An IPS will often start by defining your goals, both qualitatively and quantitatively. It’s not enough to simply state what you want to accomplish. Take this a step further and quantify how much this goal will require and your timeframe for achieving this goal. With these parameters in mind, you can create an investment strategy to help you achieve this goal. Your strategy should include your target asset allocation and how it may change over time.
Once you have your investment strategy, you may think your IPS is complete, but this is only the beginning. You’ll also need to outline your investment selection criteria: What characteristics will you look for in the investments you use? For example, if you invest in mutual funds, will you require they have a certain number of total holdings or meet certain environmental, governance and social criteria?
Your IPS should also detail the monitoring parameters you’ll use to keep tabs on the portfolio. Part of a nonprofit’s fiduciary duty requires regularly checking an investment portfolio to make sure it hasn’t drifted from its target allocation. What parameters will you use to trigger a rebalancing of your portfolio?
Addressing the above financial planning elements is only the start of your financial journey.
The goal of most nonprofits is to continue to grow for years and decades to come. With that growth will likely come other concerns, from tax management to securing grants and funding.
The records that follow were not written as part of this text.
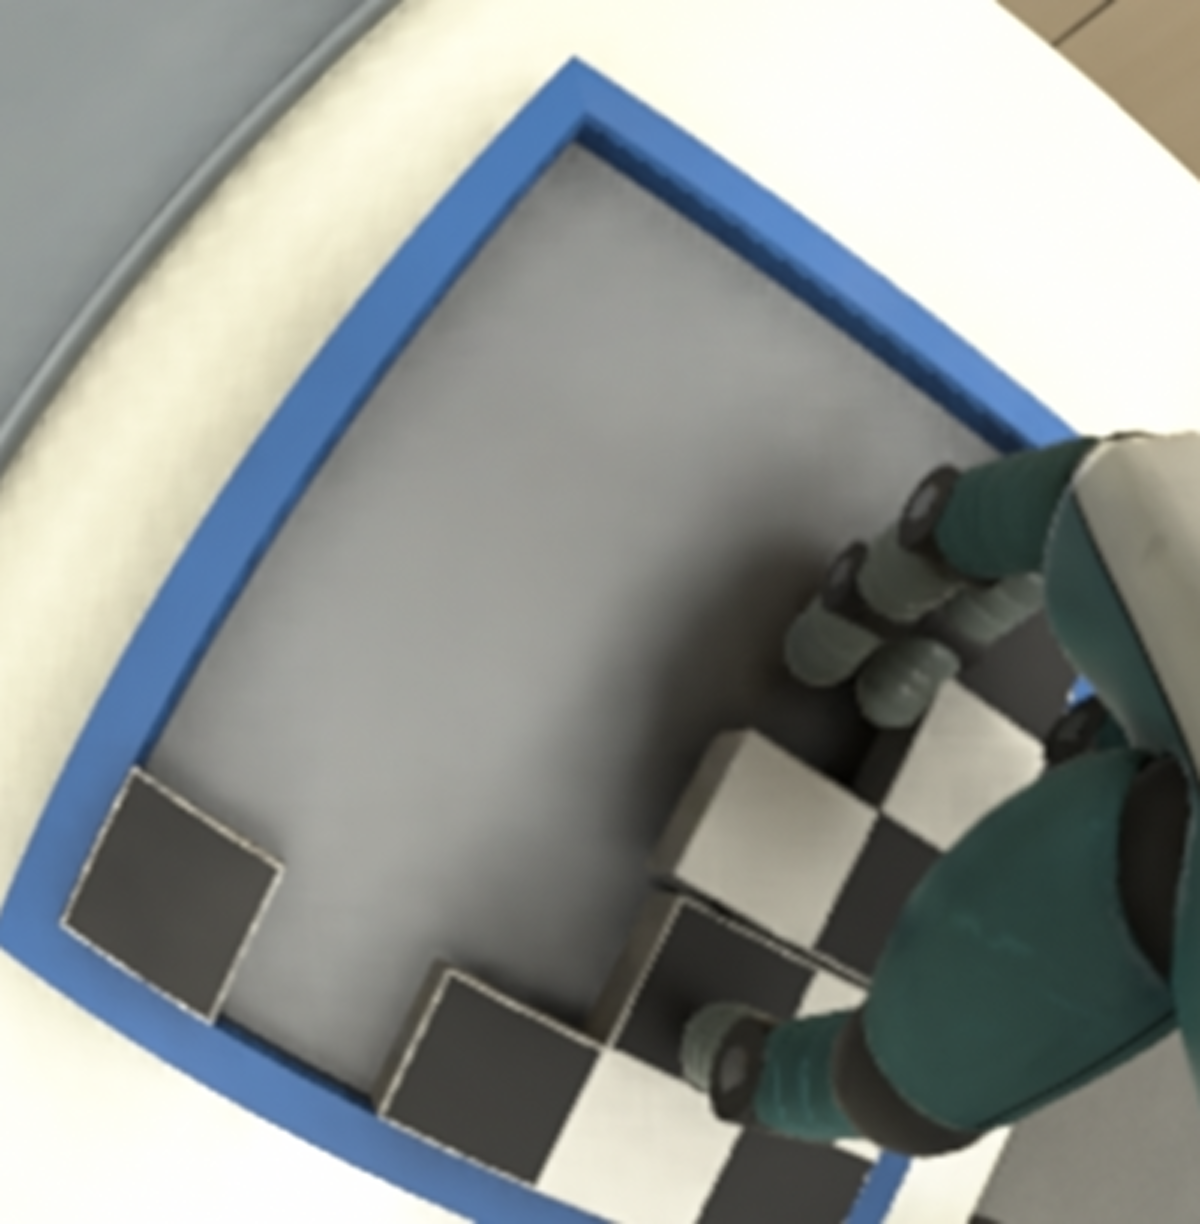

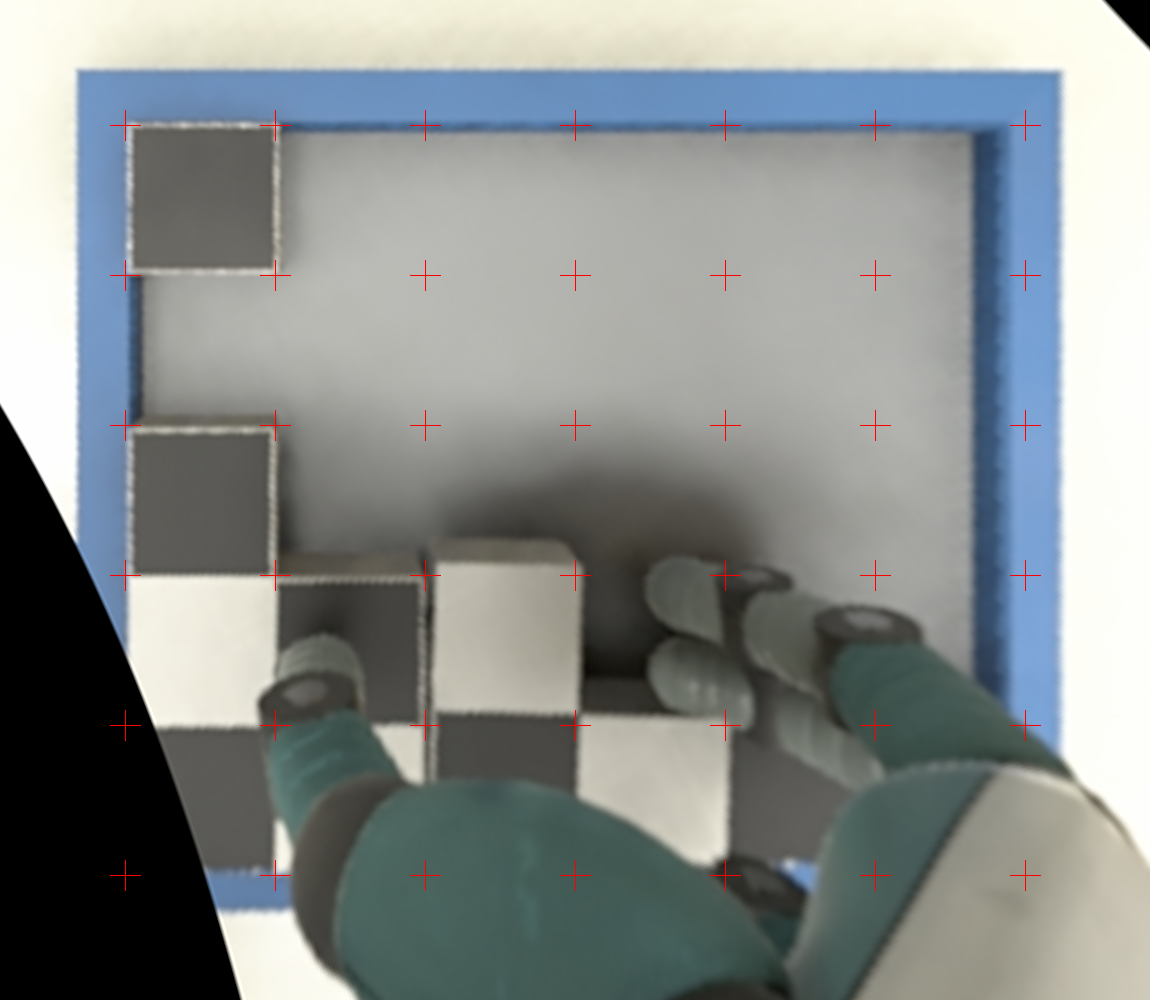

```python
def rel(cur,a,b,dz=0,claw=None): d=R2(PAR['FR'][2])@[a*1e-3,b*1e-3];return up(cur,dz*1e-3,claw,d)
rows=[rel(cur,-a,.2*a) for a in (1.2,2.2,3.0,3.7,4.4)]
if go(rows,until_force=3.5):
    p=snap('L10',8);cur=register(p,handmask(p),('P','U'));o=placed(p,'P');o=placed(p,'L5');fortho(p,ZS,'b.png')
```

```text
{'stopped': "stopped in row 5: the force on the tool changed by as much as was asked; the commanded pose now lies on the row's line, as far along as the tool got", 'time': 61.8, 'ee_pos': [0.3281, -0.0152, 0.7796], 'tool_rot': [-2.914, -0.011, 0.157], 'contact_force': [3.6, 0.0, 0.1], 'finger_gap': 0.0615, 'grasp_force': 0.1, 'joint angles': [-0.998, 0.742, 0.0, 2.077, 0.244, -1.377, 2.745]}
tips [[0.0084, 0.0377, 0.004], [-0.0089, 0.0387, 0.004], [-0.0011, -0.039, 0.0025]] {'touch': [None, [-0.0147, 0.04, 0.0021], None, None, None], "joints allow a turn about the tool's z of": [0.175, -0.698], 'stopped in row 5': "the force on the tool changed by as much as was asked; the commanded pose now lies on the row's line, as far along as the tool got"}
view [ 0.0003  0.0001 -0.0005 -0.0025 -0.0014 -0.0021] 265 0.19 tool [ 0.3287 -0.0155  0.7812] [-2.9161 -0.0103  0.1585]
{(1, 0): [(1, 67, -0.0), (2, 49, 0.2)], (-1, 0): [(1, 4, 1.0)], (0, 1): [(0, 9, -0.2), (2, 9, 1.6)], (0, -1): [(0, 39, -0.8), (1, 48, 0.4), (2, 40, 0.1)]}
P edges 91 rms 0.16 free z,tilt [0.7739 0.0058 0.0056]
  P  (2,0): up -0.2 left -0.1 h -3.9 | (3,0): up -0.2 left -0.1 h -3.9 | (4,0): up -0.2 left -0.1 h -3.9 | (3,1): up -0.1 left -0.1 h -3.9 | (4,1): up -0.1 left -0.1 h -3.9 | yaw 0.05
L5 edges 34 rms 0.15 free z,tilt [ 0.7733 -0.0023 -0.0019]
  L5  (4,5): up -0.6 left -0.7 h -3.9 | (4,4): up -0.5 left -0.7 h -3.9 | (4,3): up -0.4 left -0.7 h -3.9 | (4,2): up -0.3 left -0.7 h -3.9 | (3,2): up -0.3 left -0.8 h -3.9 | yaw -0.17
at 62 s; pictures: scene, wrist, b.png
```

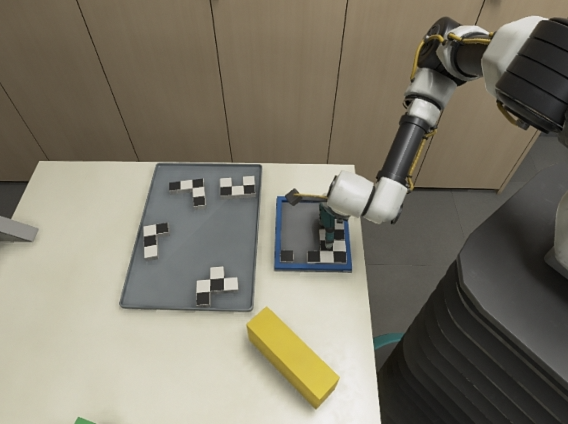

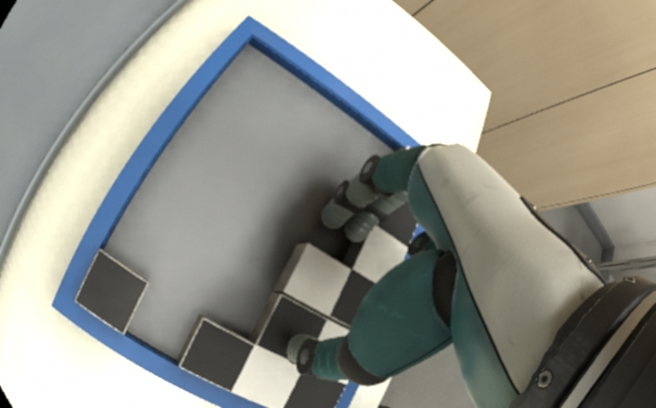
If anything, talk to a financial advisor about what these additional concerns could mean. You may find that there are some tasks you feel comfortable with, while others, you don’t. At TrustCore, we can offer referrals, advice and help with your overall plan.
Nonprofit board members and executives often wear many hats, filling a void that the organization has. Unfortunately, this isn’t always a role you enjoy or feel well-equipped to fulfill. This can be especially transparent when it comes to managing your organization’s finances.
Nonprofit financial planning is a uniquely challenging field. A nonprofit is unlike any other organization. Nonprofits face distinct financial planning challenges and risks. As such, if you choose to lean on an outside professional to help you meet your financial planning needs, not just any financial advisor will do. Do your research and find a financial advisor who specializes in working with nonprofits. This will make a world of difference.